Design Your Own Protocol In Five Minutes

October 3, 2011 11 comments

Among the most scary and official sounding terms in computing we find the word ‘protocol’. Its meaning really isn’t that scary, however. Just like when used in other contexts, all it means is a collection of agreements about how to go about something. In this case we’re talking about communication protocols, protocols which allow two or more devices and/or applications to communicate with each other.

Much like how humans have developed their own communication protocols, basically. We also do a handshake part during which we initialize the connection, whether it’s by smiling at each other, remarking on the beautiful/terrible weather or asking after something specific, depending on whether there was previous contact or not. Possible failure modes include getting ignored (Server Time-out), getting slapped in the face after a failed pick-up line (Connection Closed By Host) or interrupted by the girl’s muscular boyfriend (Connection Reset By Peer), as well as addressing the wrong person (Connection Denied).

After successfully establishing the connection, information is exchanged. For humans both during handshake and communication the form used for information exchange is a so-called language, a rather organic and informal set of syllables which when put into the right order (‘spelling’ and ‘grammar’) can be used to evoke understanding in the receiving party. To even get to this level, humans needed tens of thousands of years to evolve a series of grunts and other random noises into something coherent. Suffice it to say that human communication protocols are elaborate, imprecise, filled with misunderstandings and are a clear example of how not to design a communication protocol 🙂

Finally, ending the connection. Again, for humans this can take many forms, generally fails to result in a clean termination and can add many more minutes to a connection. Aren’t we glad now that we are designing a communication protocol for computers?

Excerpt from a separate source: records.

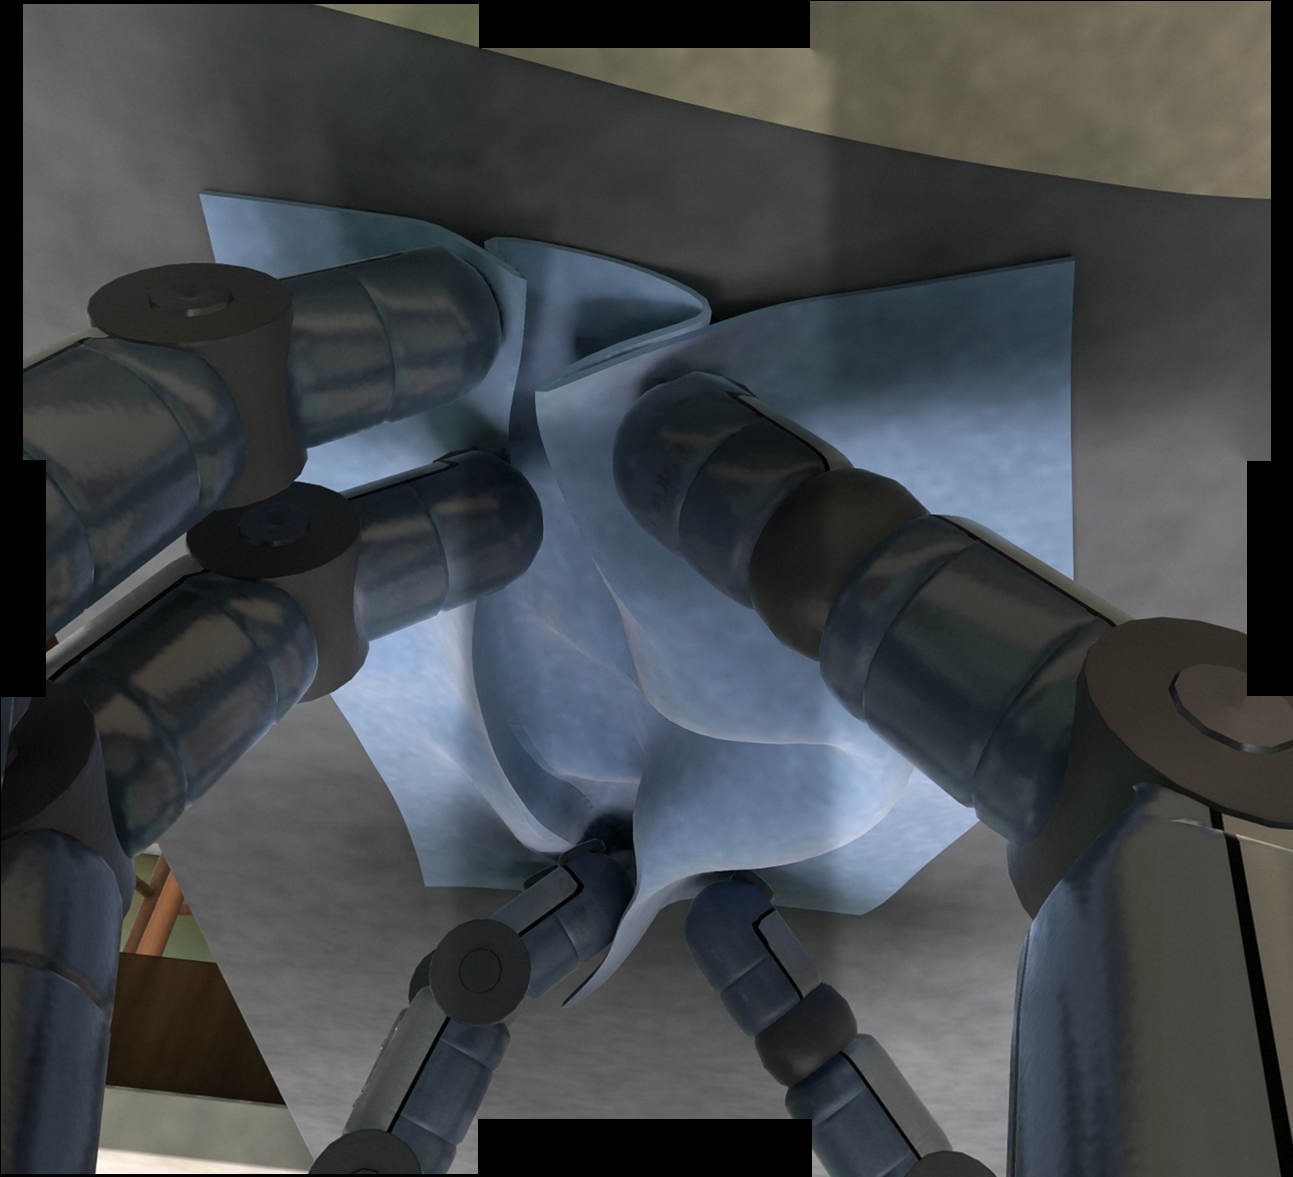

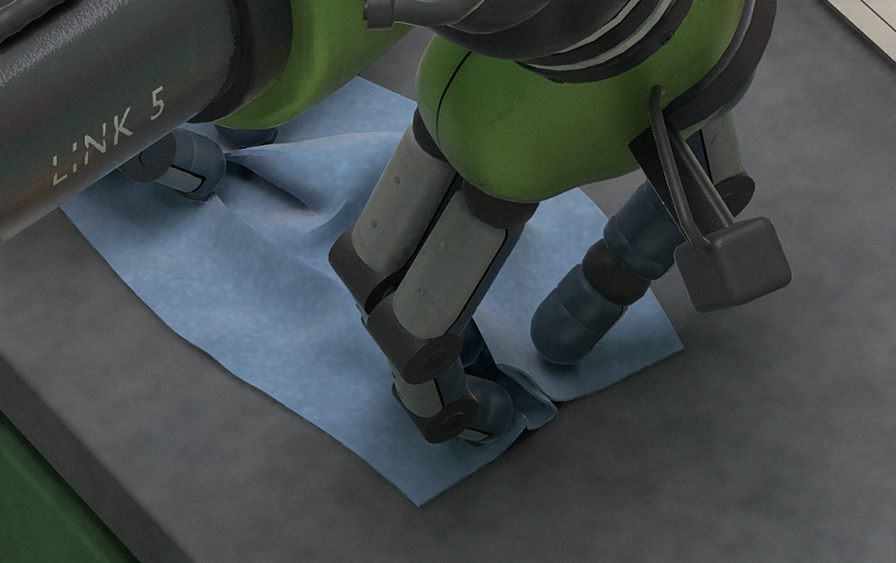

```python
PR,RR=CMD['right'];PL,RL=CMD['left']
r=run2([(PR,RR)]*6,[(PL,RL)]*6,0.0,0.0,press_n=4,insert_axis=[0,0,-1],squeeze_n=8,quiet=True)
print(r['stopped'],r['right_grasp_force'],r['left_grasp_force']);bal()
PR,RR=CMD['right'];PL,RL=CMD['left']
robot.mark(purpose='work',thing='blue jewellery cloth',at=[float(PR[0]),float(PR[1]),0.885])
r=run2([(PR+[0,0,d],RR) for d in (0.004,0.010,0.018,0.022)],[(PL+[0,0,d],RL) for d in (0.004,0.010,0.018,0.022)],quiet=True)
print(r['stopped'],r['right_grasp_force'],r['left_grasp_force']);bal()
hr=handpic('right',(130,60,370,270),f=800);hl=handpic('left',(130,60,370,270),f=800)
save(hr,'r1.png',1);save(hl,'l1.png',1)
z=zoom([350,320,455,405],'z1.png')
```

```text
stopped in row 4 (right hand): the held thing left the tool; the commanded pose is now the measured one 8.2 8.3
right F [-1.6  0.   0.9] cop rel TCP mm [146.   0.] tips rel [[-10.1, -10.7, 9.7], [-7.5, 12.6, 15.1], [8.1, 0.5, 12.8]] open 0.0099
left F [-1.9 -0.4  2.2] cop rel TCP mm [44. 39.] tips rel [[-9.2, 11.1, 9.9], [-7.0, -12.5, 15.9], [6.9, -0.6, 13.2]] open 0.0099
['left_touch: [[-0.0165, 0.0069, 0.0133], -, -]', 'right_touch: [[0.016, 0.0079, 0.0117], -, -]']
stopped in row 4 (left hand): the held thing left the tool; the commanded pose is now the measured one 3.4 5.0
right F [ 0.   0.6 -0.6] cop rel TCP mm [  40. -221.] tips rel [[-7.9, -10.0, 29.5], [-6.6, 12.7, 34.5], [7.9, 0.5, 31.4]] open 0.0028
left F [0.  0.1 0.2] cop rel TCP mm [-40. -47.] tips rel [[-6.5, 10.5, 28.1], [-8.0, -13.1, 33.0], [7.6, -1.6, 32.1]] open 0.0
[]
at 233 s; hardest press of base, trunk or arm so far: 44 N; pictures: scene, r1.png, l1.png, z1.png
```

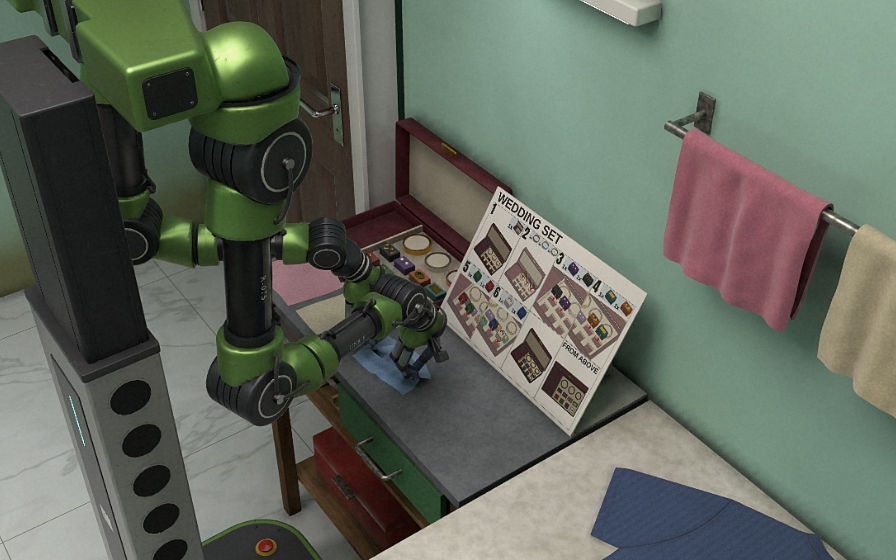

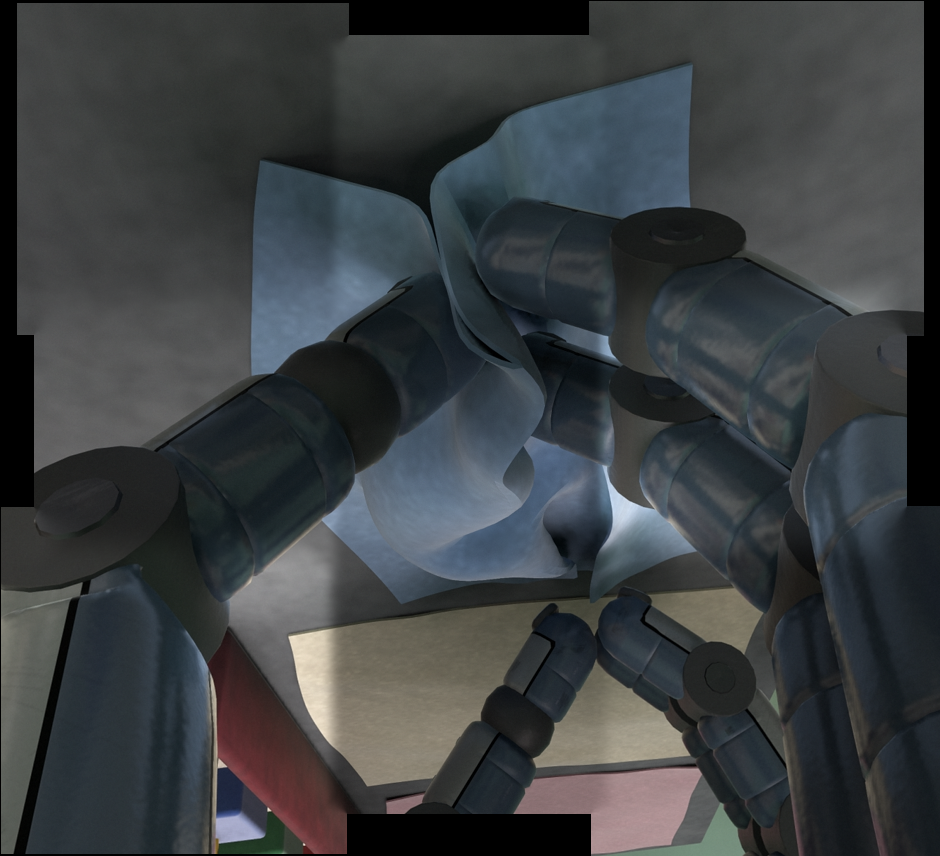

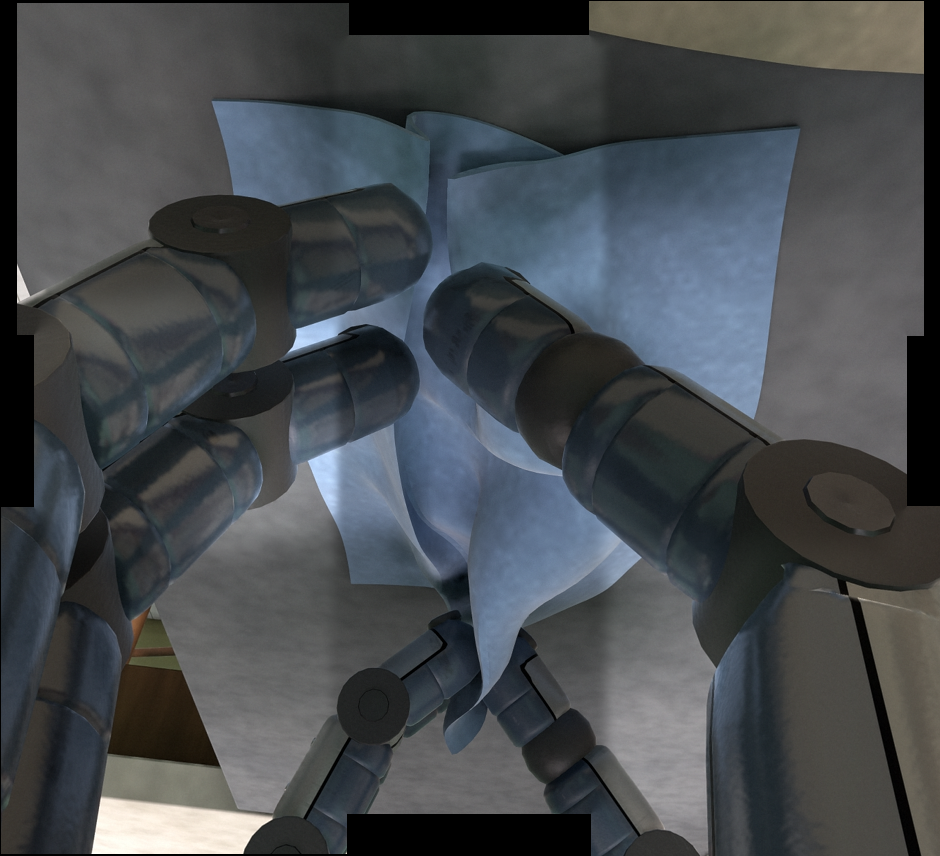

All joking aside, designing a communication protocol is fairly easy. The first choice we have to make is whether we want the protocol to be binary or text-based. Text-based protocols include the HTTP protocol, which is what we use to browse webpages with. Main benefit of it is that it’s easy for humans to write it out and debug it. Main disadvantage is that it’s less precise and exact in that generally you can’t parse it in one go, can’t instantly verify that it is valid as a whole and using the wrong text encoding can mess things up quite badly. You’ll quickly find that it’s a cumbersome and error-prone way to go about a communication protocol. It’s no wonder that they’re fairly rarely used, mostly with network applications for some reason.

Text-based protocols have the benefit of not being affected by endianness [1], which is the byte order used by a particular system. Little endian is what Intel and AMD processors use and mean that the least important (little) bits are placed at the front of a byte, while big endian is the opposite. This means that if we take the number 14 (hexidecimal 0x0E), in little endian a resulting four-byte integer looks like this: 0E 00 00 00, whereas with big endian it looks like: 00 00 00 0E. Confusing little endian with big or the other way around will lead to interpreting the number wrongly and making our small number of 14 into a much larger number of 917,504. Oops.

To solve this problem with binary protocols which might be used in mixed endian environments, we add a magic number to the front of the header, usually two bytes with known values. By reading those we know which endianness the data is in. One example is using ‘MM’ like in TIFF file headers to indicate big endian (MSB) and ‘ll’ to indicate little endian (LSB) byte order. We can then enter a different parsing routine, or swap the byte order while parsing.

Writing out the protocol itself is a fairly easy and in my experience fun task, but I may just be a tad crazy. It is made easiest when you know what the requirements for the protocol are, but in general we start with the endianness indicator if needed, then one or more indicators identifying the header as being what is expected. I generally use the name of my company followed by the protocol name. After that the data follows. Sections within the data have their own text headers to detect corruption. Where offsets aren’t fixed such as with text strings, an unsigned integer precedes the data to indicate the length of the segment.

The basic protocol thus looks like follows:

ll/MM        uint8(2)
size        uint32
NYANKO        uint8(6)
UDS            uint8(3)
command        uint8(4)

To send a UDS protocol ‘LIST’ command to the server, we would use the following code, this one using a QByteArray:

QByteArray data;
data = "ll";
quint32 size = 19;
for (int i = sizeof(size); i > 0 ; --i) {
data.append((size >> (i * 8)) & 0xFF);

data += "NYANKOUDS";
data += "LIST";

Did I mention yet that bitwise operators are important? 🙂 When dealing with low-level interactions such as communication protocols, they are invaluable and one’d do well to study them. Finally, I’d like to comment on the ‘size’ variable used. With network protocols it’s hard for the receiving socket to know when the end of the data has been reached. Putting the size of the whole data at the front of the header like this allows it to know exactly how much data still has to be received, when the data end has been reached and when a download is incomplete.

Parsing the protocol is essentially the opposite of putting it together. It’s done in a linear fashion, with checks for every value read. If done right it’s very robust and quite fool-proof.

Anyway, these are the basics of putting a communication protocol together. It’s very easy, absolutely not scary and even pretty fun 🙂 Go give it a try some time.